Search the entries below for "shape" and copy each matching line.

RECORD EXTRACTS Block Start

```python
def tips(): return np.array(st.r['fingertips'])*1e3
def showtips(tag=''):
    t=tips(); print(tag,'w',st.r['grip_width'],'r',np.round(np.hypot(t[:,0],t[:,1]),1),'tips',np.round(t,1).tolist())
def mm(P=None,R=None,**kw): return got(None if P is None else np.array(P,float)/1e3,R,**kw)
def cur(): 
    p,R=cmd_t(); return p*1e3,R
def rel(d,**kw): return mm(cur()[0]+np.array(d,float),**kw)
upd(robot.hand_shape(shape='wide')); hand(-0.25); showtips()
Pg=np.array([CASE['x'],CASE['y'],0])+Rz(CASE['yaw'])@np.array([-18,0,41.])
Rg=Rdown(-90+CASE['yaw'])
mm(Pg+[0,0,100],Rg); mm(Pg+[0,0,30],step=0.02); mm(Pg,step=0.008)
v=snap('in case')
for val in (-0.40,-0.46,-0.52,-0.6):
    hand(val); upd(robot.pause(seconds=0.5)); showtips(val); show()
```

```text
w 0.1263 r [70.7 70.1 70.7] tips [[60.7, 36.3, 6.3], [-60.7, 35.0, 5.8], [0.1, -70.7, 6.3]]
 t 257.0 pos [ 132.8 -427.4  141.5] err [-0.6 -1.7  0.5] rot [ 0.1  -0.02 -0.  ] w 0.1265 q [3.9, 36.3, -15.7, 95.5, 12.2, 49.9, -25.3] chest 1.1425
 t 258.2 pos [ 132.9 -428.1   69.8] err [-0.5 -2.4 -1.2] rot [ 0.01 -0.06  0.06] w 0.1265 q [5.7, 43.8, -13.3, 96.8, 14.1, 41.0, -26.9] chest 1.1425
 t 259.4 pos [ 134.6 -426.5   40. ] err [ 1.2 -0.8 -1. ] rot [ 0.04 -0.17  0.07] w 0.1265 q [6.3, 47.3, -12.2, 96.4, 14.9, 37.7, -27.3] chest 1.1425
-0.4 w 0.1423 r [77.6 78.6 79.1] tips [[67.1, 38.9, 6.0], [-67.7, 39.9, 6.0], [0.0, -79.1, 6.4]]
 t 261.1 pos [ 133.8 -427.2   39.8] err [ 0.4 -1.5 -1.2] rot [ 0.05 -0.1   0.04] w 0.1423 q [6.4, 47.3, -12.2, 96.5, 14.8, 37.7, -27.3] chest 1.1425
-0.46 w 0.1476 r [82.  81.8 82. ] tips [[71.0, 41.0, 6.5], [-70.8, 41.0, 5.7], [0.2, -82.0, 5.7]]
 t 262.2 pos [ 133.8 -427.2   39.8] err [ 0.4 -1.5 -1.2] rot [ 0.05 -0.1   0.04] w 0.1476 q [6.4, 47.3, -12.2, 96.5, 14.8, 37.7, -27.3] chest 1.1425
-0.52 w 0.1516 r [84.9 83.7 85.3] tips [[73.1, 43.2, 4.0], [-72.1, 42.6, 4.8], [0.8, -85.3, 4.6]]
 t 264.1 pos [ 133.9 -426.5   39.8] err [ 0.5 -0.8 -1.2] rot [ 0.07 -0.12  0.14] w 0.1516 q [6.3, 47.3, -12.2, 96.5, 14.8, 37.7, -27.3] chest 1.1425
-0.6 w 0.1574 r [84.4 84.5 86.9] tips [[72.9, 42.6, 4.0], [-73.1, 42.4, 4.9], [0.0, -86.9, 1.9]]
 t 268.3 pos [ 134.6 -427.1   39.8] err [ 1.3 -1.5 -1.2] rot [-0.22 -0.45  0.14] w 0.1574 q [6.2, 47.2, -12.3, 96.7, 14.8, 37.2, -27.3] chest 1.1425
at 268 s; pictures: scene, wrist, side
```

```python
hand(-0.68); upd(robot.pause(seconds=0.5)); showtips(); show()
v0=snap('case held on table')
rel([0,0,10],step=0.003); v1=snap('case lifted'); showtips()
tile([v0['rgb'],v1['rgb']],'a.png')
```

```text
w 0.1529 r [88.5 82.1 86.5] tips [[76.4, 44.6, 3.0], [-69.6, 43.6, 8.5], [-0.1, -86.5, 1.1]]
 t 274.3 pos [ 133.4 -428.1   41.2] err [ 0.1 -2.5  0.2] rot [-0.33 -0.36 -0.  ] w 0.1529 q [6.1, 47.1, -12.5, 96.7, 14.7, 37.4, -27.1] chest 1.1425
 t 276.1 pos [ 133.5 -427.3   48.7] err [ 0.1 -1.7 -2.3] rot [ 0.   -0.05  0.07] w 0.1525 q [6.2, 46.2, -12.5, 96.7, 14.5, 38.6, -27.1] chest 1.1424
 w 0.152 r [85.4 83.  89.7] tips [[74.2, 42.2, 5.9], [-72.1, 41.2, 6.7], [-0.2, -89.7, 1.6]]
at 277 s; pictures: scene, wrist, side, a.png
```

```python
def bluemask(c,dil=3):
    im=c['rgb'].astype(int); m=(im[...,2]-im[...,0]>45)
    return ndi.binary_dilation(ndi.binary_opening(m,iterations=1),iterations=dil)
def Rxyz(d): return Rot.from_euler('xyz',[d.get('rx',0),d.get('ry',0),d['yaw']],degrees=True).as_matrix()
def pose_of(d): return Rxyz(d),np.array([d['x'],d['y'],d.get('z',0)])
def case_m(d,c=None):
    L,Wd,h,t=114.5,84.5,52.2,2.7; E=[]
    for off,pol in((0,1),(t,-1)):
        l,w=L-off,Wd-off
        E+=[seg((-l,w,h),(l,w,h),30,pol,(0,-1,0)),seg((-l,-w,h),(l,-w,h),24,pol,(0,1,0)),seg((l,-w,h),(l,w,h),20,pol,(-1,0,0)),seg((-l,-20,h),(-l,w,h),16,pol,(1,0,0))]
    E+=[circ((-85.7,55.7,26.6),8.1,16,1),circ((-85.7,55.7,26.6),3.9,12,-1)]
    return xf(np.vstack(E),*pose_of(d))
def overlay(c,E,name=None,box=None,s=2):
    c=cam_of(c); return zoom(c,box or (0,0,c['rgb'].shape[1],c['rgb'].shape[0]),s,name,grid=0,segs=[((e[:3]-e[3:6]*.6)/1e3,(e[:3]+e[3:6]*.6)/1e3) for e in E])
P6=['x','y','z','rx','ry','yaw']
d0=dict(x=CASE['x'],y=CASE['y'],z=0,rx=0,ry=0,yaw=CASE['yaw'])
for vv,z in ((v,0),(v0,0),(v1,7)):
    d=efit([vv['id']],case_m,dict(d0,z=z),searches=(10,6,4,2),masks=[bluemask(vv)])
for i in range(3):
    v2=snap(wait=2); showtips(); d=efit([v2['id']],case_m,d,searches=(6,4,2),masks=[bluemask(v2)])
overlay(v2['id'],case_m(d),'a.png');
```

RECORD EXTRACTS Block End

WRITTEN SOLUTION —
upd(robot.hand_shape(shape='wide')); hand(-0.25); showtips()
    c=cam_of(c); return zoom(c,box or (0,0,c['rgb'].shape[1],c['rgb'].shape[0]),s,name,grid=0,segs=[((e[:3]-e[3:6]*.6)/1e3,(e[:3]+e[3:6]*.6)/1e3) for e in E])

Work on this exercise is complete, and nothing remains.